The Company is pursuing this plan as part of its regular review
of customer preferences and usage patterns across its network and
all distribution channels. Fifth Third currently expects to
consolidate or sell approximately 100 branches and approximately 30
other properties purchased earlier for future branch expansion.
“This plan reflects the continued progression of our work on
providing an integrated customer experience,” Kabat said. “Meeting
the evolving preferences of how our customers interact with us is
our top priority. Over the past several years, we have made
significant improvements to our mobile banking options and our
sales and staffing models, and plan to tailor our branch network in
concert with these changes. We continue to believe an optimized
branch network plays a significant role in meeting the financial
needs of our customers, and in delivering an integrated customer
experience.”
In connection with these plans, Fifth Third Bancorp expects to
incur approximately $75-85 million in non-cash impairment charges
to be recognized in the second quarter of 2015. Fifth Third also
expects to recognize approximately $6 - 10 million in other costs,
primarily related to real estate contract terminations. The Bancorp
believes that these actions will result in annualized reduction of
approximately $60 million in ongoing operating expenses and are
expected to be fully executed by mid-2016.

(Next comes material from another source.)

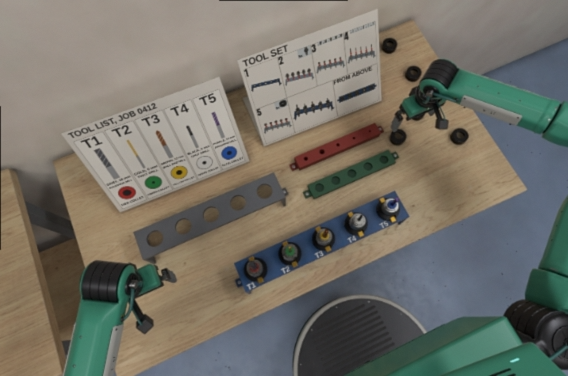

Fifth Third Bancorp is a diversified financial services company
headquartered in Cincinnati, Ohio. As of March 31, 2015, the
Company had $140 billion in assets and operated 15 affiliates with
1,303 full-service Banking Centers, including 101 Bank Mart®
locations, most open seven days a week, inside select grocery
stores and 2,637 ATMs in Ohio, Kentucky, Indiana, Michigan,
Illinois, Florida, Tennessee, West Virginia, Pennsylvania,
Missouri, Georgia and North Carolina. Fifth Third operates four
main businesses: Commercial Banking, Branch Banking, Consumer
Lending, and Investment Advisors. Fifth Third also has a 22.8%
interest in Vantiv Holding, LLC. Fifth Third is among the largest
money managers in the Midwest and, as of March 31, 2015, had $308
billion in assets under care, of which it managed $27 billion for
individuals, corporations and not-for-profit organizations.

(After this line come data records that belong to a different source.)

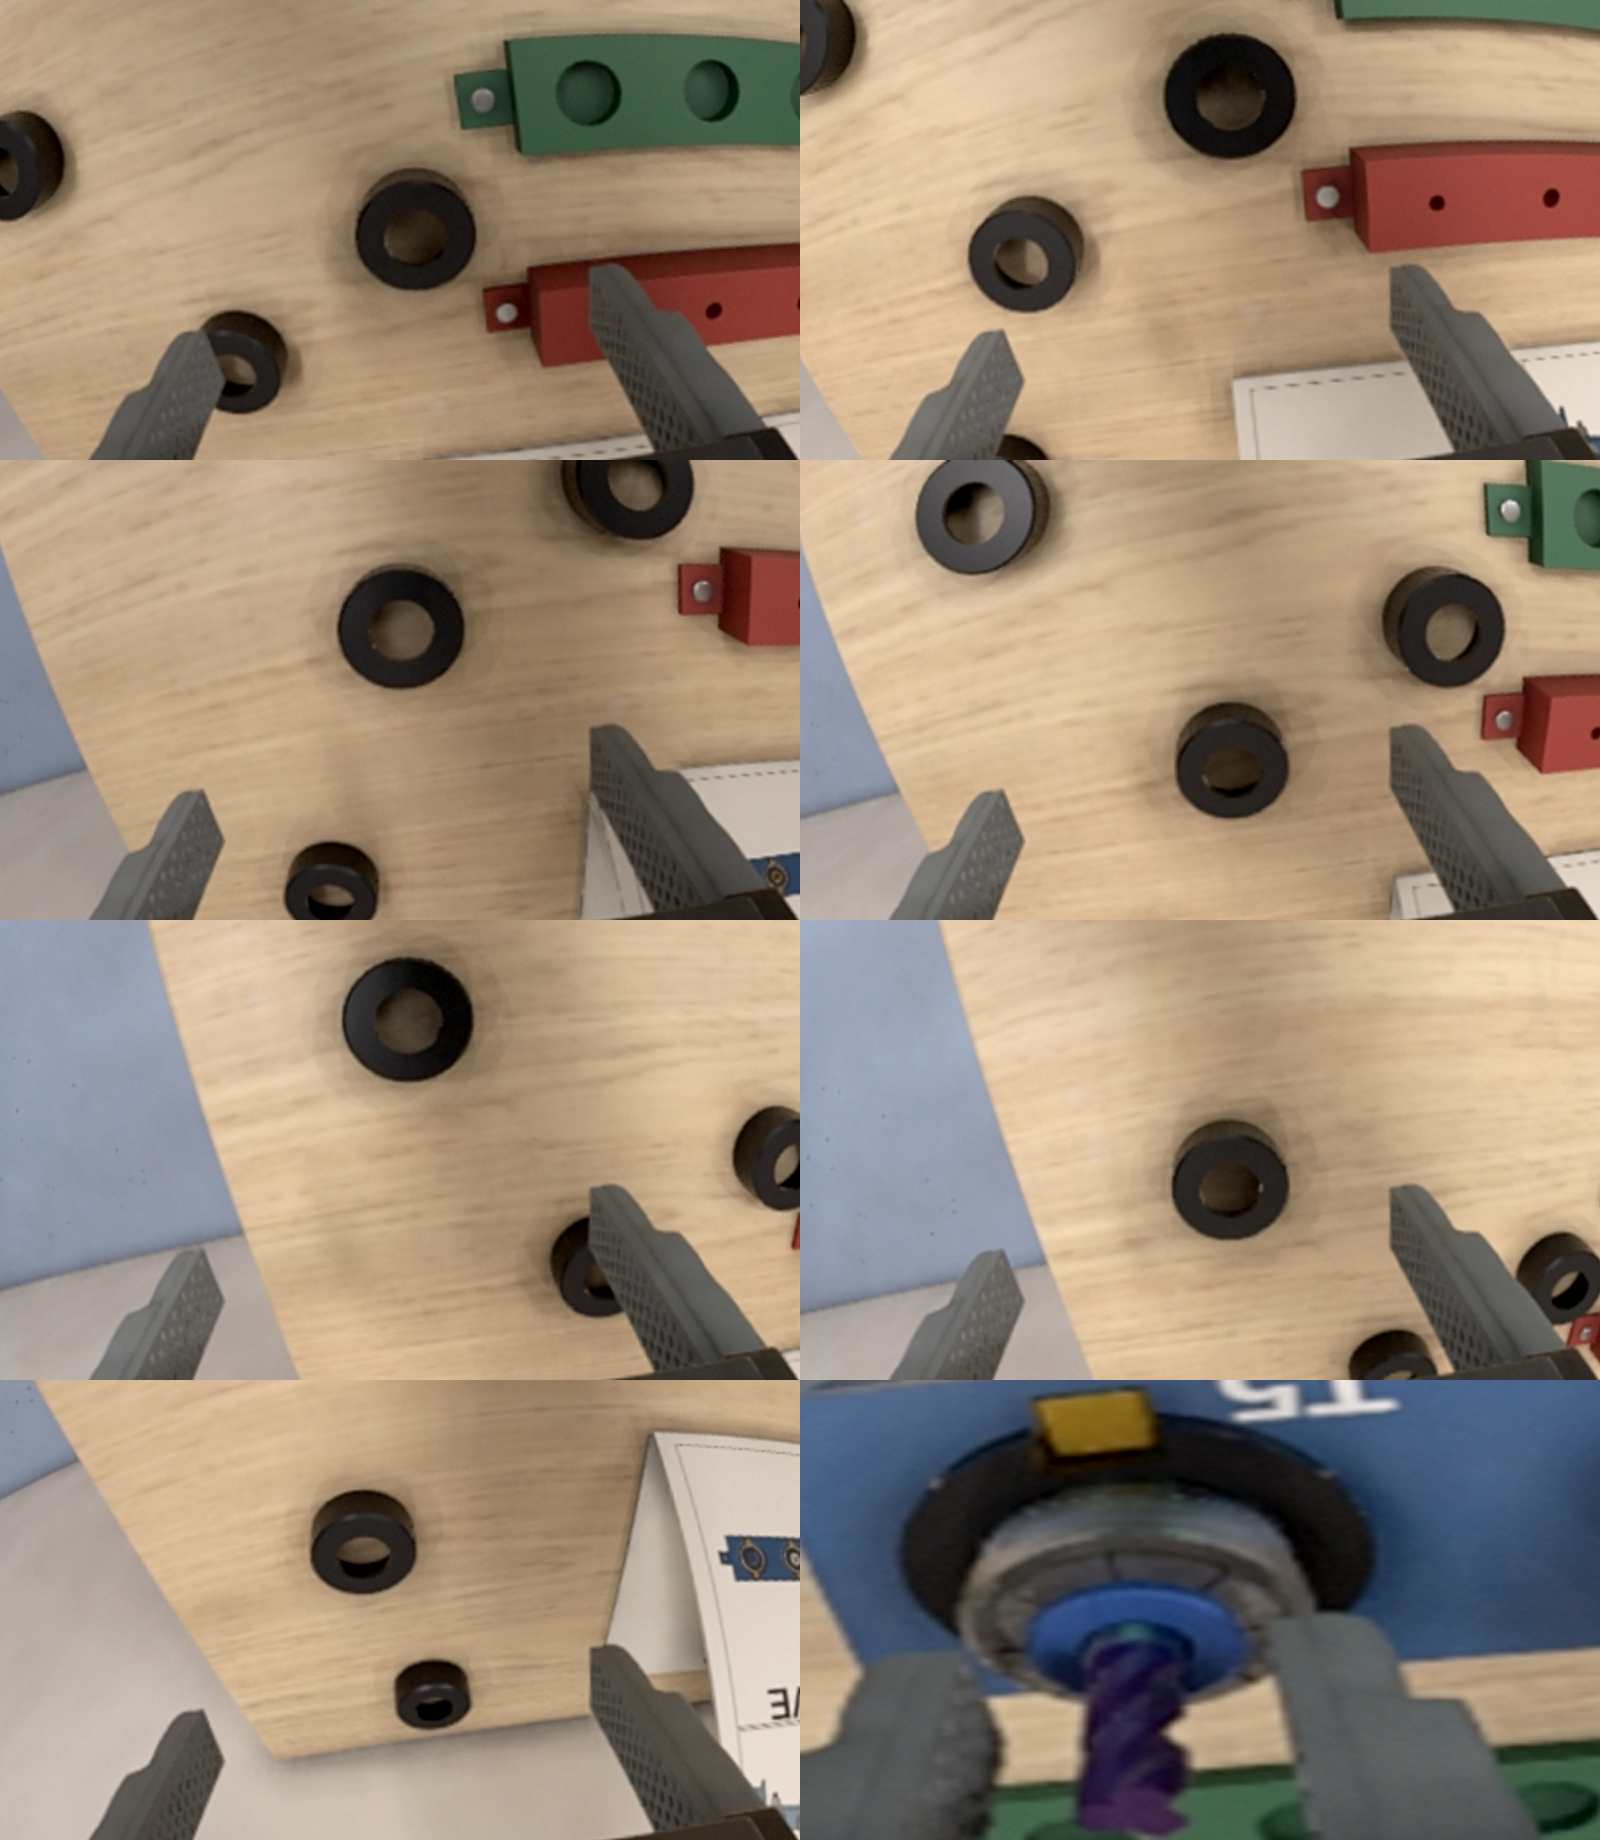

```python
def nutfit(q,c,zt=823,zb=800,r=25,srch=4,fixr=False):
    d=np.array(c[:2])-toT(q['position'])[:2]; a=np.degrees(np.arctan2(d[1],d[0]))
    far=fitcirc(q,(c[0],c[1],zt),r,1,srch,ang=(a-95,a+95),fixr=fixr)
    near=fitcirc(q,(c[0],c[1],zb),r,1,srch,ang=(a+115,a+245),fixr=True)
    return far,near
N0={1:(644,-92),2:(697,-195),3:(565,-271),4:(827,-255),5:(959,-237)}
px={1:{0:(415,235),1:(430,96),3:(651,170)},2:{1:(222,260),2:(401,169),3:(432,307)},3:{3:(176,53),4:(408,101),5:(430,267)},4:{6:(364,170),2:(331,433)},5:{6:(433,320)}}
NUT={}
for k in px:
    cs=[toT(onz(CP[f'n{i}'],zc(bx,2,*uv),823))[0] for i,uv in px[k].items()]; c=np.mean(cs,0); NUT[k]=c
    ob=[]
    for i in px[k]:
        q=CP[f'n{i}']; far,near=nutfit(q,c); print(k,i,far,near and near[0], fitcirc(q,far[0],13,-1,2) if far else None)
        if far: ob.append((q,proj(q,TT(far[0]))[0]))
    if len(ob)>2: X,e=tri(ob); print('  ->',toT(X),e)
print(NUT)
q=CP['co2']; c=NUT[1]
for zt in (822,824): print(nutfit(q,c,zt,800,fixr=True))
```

Investor information and press releases can be viewed at
www.53.com. Fifth Third's common stock is traded on the NASDAQ®
Global Select Market under the symbol "FITB."

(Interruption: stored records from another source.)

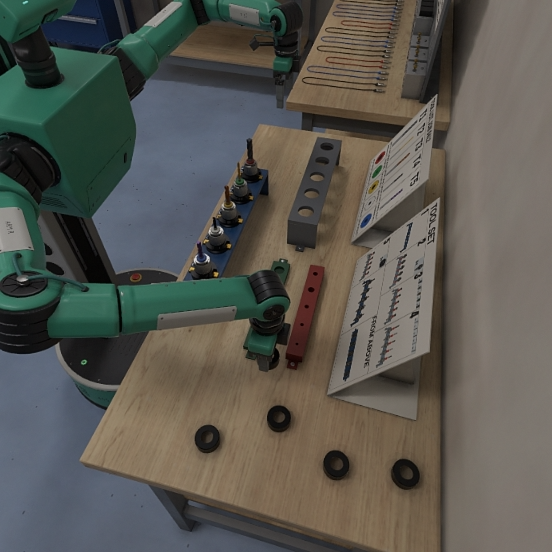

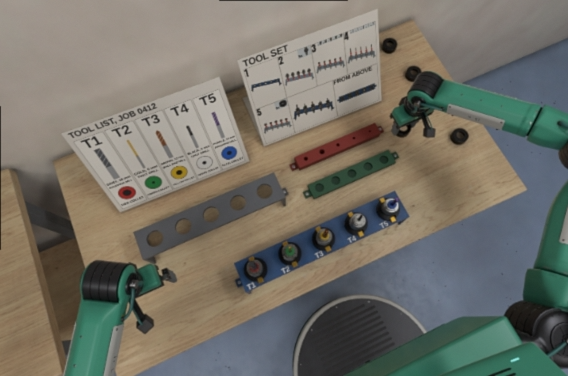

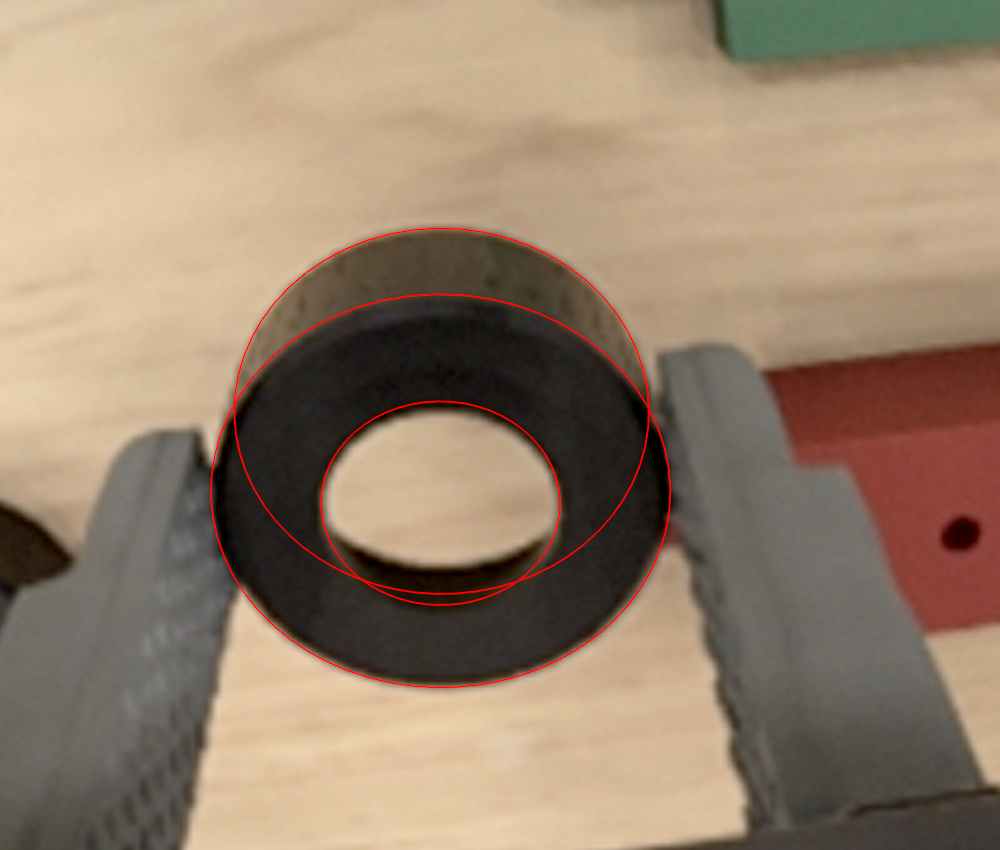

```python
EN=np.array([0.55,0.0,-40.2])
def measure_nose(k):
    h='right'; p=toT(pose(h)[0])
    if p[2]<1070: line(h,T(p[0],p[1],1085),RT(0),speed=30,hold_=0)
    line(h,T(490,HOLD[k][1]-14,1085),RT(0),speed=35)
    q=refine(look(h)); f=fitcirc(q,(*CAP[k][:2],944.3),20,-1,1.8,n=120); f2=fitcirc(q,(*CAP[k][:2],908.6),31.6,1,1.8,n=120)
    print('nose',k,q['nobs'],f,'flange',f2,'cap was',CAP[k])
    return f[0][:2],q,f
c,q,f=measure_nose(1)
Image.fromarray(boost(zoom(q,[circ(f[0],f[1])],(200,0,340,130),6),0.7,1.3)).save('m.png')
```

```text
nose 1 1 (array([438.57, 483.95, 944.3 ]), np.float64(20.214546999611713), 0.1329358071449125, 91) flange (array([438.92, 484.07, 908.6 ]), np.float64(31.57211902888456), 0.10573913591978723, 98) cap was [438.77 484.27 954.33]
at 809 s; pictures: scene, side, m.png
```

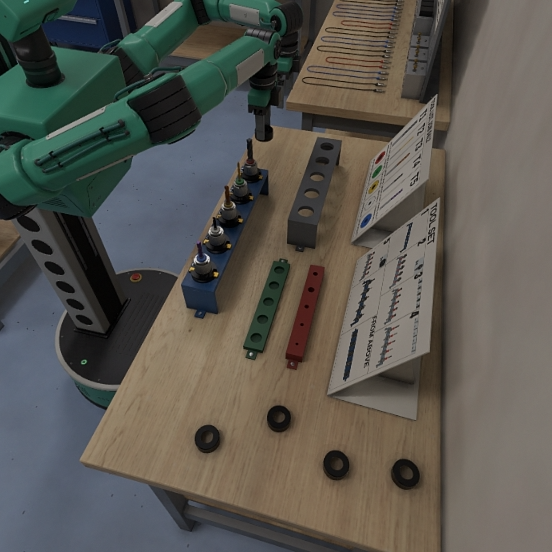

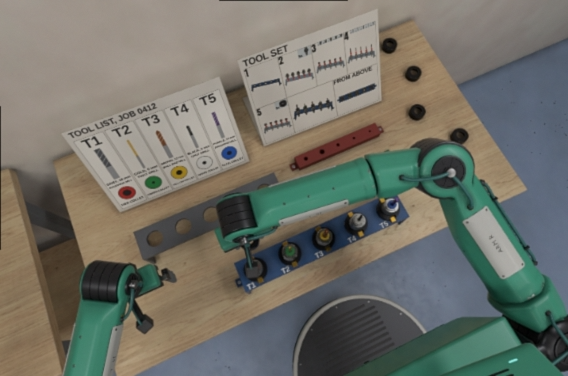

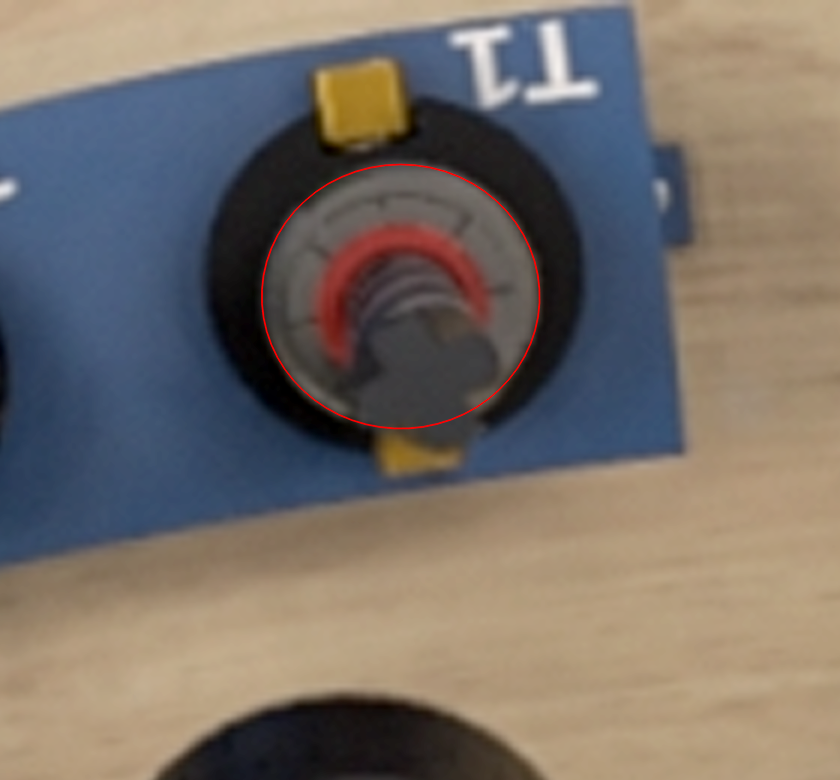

FORWARD-LOOKING STATEMENTS
This report contains statements that we believe are
“forward-looking statements” within the meaning of Section 27A of
the Securities Act of 1933, as amended, and Rule 175 promulgated
thereunder, and Section 21E of the Securities Exchange Act of 1934,
as amended, and Rule 3b-6 promulgated thereunder. These statements
relate to our financial condition, results of operations, plans,
objectives, future performance or business. They usually can be
identified by the use of forward-looking language such as “will
likely result,” “may,” “are expected to,” “anticipates,”
“potential,” “estimate,” “forecast,” “projected,” “intends to,” or
may include other similar words or phrases such as “believes,”
“plans,” “trend,” “objective,” “continue,” “remain,” or similar
expressions, or future or conditional verbs such as “will,”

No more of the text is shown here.